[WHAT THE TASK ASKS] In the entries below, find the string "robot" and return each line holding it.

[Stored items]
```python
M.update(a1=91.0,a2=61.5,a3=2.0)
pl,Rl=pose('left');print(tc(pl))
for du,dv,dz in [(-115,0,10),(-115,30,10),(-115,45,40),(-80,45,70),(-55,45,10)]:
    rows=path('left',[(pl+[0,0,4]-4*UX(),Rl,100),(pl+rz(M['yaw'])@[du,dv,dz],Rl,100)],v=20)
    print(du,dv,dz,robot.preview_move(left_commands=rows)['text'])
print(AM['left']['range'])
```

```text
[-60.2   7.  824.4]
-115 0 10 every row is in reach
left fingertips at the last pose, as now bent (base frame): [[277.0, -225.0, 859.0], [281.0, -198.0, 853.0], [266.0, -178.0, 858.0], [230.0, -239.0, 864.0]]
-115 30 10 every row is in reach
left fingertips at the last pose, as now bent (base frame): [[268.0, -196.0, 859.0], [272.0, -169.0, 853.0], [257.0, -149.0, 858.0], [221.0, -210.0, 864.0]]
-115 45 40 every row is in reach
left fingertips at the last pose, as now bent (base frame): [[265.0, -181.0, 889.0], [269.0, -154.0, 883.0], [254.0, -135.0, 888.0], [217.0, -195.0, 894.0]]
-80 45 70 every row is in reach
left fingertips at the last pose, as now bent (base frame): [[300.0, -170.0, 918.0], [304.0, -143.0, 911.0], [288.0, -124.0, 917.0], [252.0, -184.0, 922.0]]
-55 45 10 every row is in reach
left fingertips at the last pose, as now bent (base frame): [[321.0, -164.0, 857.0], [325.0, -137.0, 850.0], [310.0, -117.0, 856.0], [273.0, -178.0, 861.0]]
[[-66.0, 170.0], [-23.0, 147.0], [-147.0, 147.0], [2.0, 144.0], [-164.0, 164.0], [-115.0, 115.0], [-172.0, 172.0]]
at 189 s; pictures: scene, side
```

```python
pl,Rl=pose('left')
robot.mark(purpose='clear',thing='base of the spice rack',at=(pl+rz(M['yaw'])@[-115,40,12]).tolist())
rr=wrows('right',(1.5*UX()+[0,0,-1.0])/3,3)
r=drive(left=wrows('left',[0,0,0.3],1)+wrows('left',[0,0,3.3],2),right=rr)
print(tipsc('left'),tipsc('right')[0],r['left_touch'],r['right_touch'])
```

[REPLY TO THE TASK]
    print(du,dv,dz,robot.preview_move(left_commands=rows)['text'])
robot.mark(purpose='clear',thing='base of the spice rack',at=(pl+rz(M['yaw'])@[-115,40,12]).tolist())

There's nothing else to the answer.